А однажды, когда мы уходили после очередного хулиганского урока, он остановил меня и ещё двух-трёх более или менее примерных пигалиц и попросил нас остаться. Из затхлого подвала мы поднялись на второй этаж и долго по нему блуждали, пока наконец не нашли свободную аудиторию. Соколов сел за учительский стол, раскрыл свой дряхлый засаленный портфель, вынул оттуда обёрнутую в белую бумагу книгу и объявил нам, занявшим две парты перед его столом: «Девочки, сейчас я вам буду читать Бунина. Не говорите лишнего».

И он прочитал «Солнечный удар». И вот сейчас, с высоты своих сорока пяти с лишним лет, я в изумлении думаю: чего такого мы, глупые тринадцатилетние пацанки, всё ещё рисовавшие принцесс в тетрадках, могли в этом понимать? Чего мы там могли видеть и распознавать — за нашим тогдашним псевдоромантическим туманом, настолько густым, что мы даже не постигали тогда смысла слов, написанных на стене школьного туалета? И всё-таки что-то мы, наверное, понимали, потому что выслушали прочитанный Соколовым рассказ в благоговейном молчании и, насколько я помню, в волнении.
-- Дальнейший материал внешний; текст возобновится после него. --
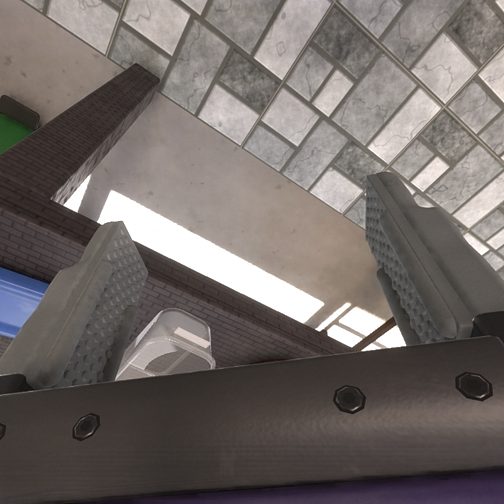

Да и сам Соколов был растроган настолько, что красными чернилами написал на титульном листе томика Бунина памятную запись примерно следующего содержания: «…числа …месяца …года (точнее я, разумеется, уже не помню. — О.Г.) ученицы …класса (далее следовал короткий перечень наших имён и фамилий. — О.Г.) прослушали рассказ Бунина «Солнечный удар». Ну да, примерно так. И все мы поставили под этим меморандумом свои корявые подписи.